Marki gave Bunny a sullen glare and didn’t speak.
“Well, you guys must have a lot to catch up on. Guess I’ll just mosey along,” Bunny said, getting to her feet.
“Wait, Bunny. I’m sorry I was rude. This mess isn’t your fault. I’m just freaked out from the stress and everything, I guess. I was sort of surprised to see my dad here, you know.”
“Of course. We’re none of us at our best just now,” Bunny remarked as she sat back down.
“I was just trying to explain to…my daughter how it happened that I lost touch with her.”
“So, finish making your excuses, then,” Marki suggested.
“I know there’s no excuse, Marki. But there were reasons, and I think you should know them. I didn’t leave because I didn’t care about you, or because you weren’t good enough or something.”
“Yeah, go on.”
“I wasn’t a very good husband back then. Bunny can vouch for that.”
“How can she, if she wasn’t even there? She’s on your side, anyway.”
“No, I’m not!” Bunny interjected. “Well, I guess I am, now, but I was your father’s first wife and when he left me for another woman, I wasn’t on his side, at all.”
“What? And you married him again?”
“She’s been kind enough to give me a second chance to be a good husband, Marki. I’m grateful, but so far I haven’t been doing such a bang-up job of it.”
“Yes, you have, Max. You’ve been wonderful to me.”
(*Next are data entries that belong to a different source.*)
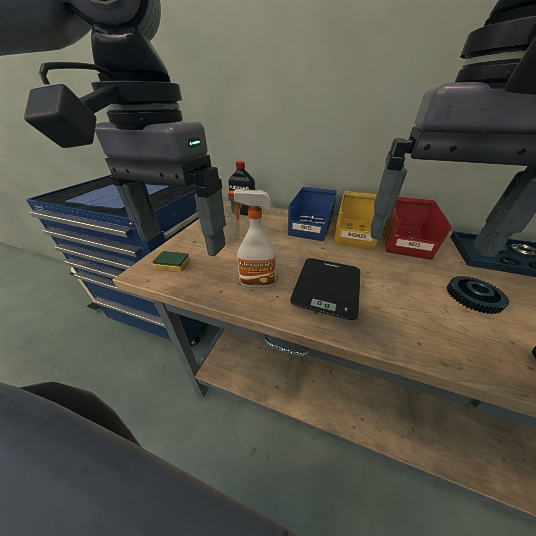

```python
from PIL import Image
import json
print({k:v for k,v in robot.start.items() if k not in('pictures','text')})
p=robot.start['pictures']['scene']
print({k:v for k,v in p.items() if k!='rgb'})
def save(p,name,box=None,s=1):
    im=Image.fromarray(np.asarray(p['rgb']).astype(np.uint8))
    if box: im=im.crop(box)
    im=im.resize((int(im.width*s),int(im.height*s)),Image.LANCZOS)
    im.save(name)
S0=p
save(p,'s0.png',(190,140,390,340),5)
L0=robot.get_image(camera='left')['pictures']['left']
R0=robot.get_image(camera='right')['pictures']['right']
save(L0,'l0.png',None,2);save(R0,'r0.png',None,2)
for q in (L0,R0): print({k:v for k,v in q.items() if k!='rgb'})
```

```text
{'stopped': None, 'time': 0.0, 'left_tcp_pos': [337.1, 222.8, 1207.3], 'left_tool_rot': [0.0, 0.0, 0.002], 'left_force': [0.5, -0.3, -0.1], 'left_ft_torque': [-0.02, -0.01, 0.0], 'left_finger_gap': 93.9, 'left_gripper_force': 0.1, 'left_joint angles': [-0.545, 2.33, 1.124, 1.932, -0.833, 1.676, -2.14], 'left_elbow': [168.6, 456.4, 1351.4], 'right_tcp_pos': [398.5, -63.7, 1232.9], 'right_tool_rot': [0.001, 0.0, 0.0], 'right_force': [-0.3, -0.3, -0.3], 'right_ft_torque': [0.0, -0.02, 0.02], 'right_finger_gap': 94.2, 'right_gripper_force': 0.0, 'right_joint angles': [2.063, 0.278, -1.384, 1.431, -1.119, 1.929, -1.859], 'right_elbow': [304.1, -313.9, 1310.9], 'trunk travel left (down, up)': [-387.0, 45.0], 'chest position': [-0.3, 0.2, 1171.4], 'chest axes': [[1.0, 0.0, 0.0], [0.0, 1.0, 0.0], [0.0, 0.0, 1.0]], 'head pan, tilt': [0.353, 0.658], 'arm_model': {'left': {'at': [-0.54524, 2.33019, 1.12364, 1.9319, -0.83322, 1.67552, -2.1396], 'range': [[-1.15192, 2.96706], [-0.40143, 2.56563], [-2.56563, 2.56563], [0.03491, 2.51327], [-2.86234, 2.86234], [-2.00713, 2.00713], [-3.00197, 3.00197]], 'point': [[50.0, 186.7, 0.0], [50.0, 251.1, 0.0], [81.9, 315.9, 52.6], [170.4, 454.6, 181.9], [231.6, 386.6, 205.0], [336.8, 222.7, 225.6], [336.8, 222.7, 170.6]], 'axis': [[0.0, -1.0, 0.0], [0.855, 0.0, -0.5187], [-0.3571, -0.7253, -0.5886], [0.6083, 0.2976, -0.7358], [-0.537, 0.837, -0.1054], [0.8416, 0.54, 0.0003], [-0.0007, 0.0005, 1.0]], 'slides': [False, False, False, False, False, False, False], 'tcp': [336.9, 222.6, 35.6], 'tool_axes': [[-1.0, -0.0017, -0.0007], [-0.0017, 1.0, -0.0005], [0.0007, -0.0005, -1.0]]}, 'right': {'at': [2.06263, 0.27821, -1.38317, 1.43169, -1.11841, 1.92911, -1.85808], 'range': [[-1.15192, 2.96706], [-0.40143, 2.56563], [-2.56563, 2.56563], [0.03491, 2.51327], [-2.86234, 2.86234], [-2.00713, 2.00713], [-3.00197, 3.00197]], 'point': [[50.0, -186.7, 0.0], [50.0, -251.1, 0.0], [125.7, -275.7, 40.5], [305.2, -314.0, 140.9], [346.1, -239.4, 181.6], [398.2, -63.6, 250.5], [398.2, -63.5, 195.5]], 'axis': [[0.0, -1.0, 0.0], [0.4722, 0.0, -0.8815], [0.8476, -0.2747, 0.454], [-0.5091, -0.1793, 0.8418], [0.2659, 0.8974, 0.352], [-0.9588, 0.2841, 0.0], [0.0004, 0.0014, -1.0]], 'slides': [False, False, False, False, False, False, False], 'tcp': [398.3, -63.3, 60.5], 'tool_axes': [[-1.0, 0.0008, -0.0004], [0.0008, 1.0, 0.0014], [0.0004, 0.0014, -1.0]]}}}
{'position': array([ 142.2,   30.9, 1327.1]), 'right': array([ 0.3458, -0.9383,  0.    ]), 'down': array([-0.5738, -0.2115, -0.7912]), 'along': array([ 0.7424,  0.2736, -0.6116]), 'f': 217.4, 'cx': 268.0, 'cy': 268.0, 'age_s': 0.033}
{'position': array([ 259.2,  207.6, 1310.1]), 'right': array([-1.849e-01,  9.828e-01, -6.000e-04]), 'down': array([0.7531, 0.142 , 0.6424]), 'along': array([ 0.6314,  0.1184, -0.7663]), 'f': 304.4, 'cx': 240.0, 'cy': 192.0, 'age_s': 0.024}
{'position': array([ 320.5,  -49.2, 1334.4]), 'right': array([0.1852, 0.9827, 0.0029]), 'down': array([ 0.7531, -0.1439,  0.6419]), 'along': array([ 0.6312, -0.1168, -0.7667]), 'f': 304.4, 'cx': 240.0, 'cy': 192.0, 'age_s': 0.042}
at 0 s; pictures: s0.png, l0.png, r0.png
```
“So, what I’m hoping, Marki, is that you will give me a second chance to be a good dad.”
“Why should I?”
“Like I was saying, I wasn’t a very good husband in those days. But I kept trying and I did improve over the years. I caused your mom a lot of pain with my selfishness and she was really angry when we split up. Sometimes when I stopped by she wouldn’t even let me see you.”
“You should have kept trying!” Marki insisted.
“Of course, you’re right, Honey, but I didn’t. I wasn’t that smart back then. It was easier to just let your mom have her way…and I convinced myself that both of you were better off without me. But I never stopped thinking about you and wondering how you were doing.”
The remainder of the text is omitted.